Wien ist eine der größten deutschsprachigen Studierendenstädte mit jährlich steigender Bevölkerungszahl. Mehr als die Hälfte der Studierenden sind Frauen und rund 30% sind ausländischer Herkunft. Studien weisen auf eine Unterversorgung des Marktes für studentisches Wohnen hin. Diesem gegenüber steht ein steigender Bedarf nach Startwohnungen für junge Erwachsene in Ausbildung.

Wie ist die Wohnsituation von jungen Erwachsenen in Ausbildung hinsichtlich Zugang und Leistbarkeit von Wohnen? Mittels einer eigens erstellten online-Umfrage wurde erhoben welche Möglichkeiten, Herausforderungen und Bedürfnisse und welche Einflüsse auf Ausbildungsentscheidungen es gibt. Im Dezember 2020 beantworteten insgesamt 51 Studierende, die in Wien ihre Ausbildung absolvieren, die 77 Fragen. 67% waren Frauen, 33% Männer, drei Viertel waren zwischen 19 und 24 Jahren alt.

Fragenkomplexe umfassten Wohnsituation und –geschichte, Zugang zum Wohnungsmarkt, Leistbarkeit von Wohnen, Zufriedenheit mit der Wohnsituation und Bedeutung des ersten eigenständigen Wohnens. Insbesondere ist der Unterschied zwischen Frauen und Männern von Interesse.

Umfrage: Sind sie aufgrund Ihrer Ausbildung vor dem Ausbildungsbeginn umgezogen?

FRAUEN
74% antworten mit Ja
26% antworten mit Nein

MÄNNER
59 % antworten mit Ja
41% antworten mit Nein

Einschränkungen bei Zugang zu Wohnformen

Die am häufigsten genutzte Wohnform ist ein Zimmer in der Wohngemeinschaft. Der herausforderndste Faktor bei der Wohnungssuche in Wien sind Kosten.

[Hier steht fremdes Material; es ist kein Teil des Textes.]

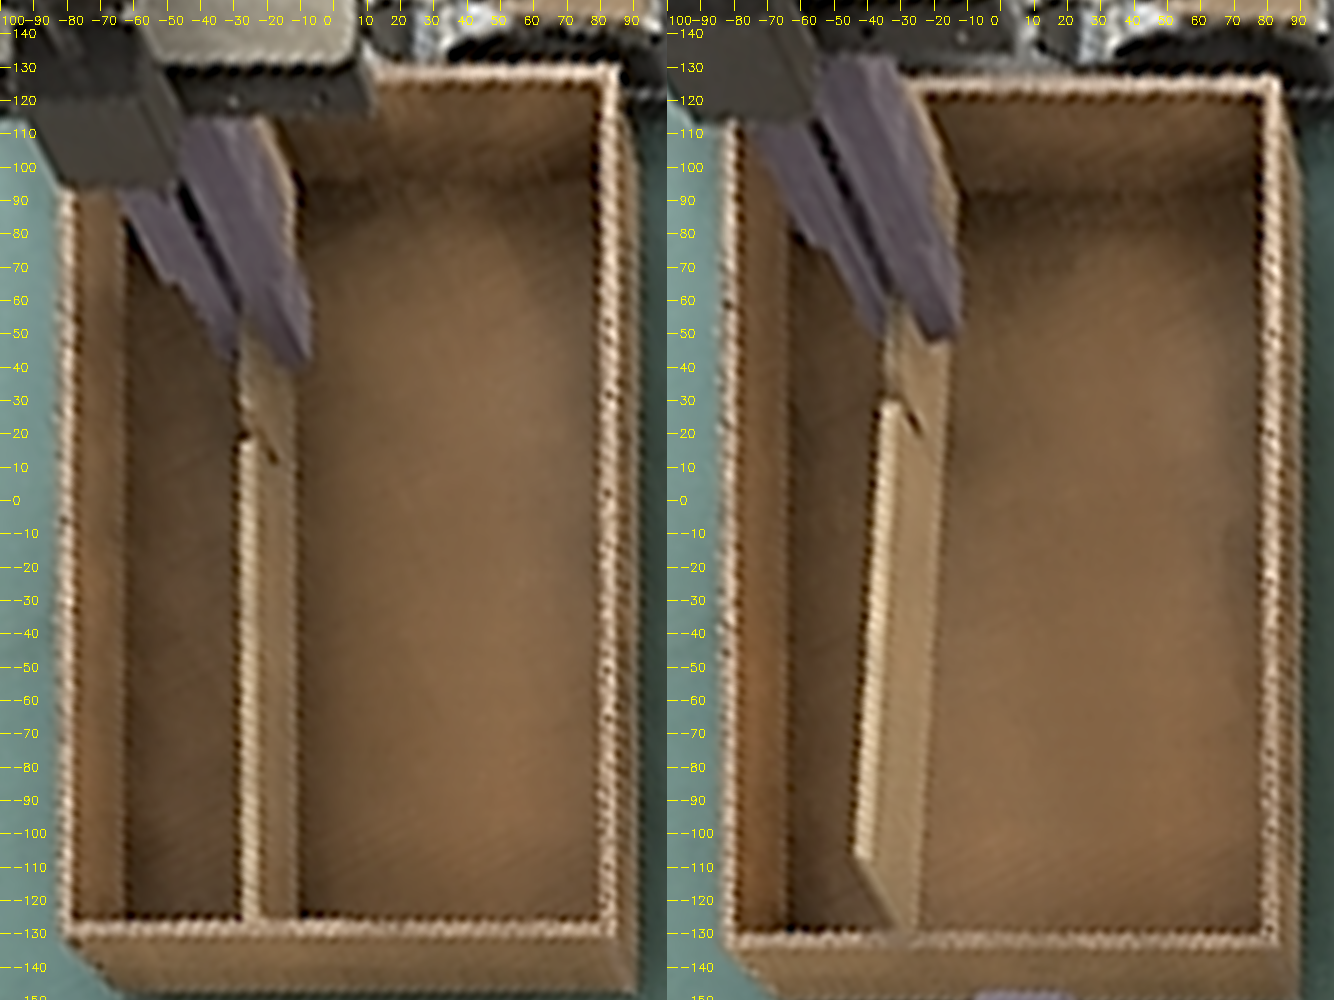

Umfrage: Wie ist Ihre aktuelle Wohnform? (Frauen)

Als Alternative zum privaten Wohnungsmarkt bietet die Wohnberatung Wien mittels Wiener Wohn-Ticket kostengünstiges Wohnen. Eine der Grundvoraussetzung für das Wohnen in einer Gemeindewohnung ist jedoch die Meldung an einer Wiener Hauptwohnsitzadresse für mindestens 2 Jahre. 21% der befragten Frauen und 29% befragten Männer erfüllen dieses Kriterium nicht. Auch Studierende, die keine Staatsbürgerschaft eines EU oder EWR-Landes bzw. der Schweiz oder keinen Status “Daueraufenthalt-EU“ haben, sind benachteiligt. Die Hälfte der Befragten gibt an, die Zugangsbedingungen für Gemeindewohnungen gar nicht zu kennen. Die Informiertheit über Zugangsbedingungen für Genossenschafts- und SMART-Wohnungen ist sogar noch geringer und liegt nur bei 30% der Teilnehmer*innen.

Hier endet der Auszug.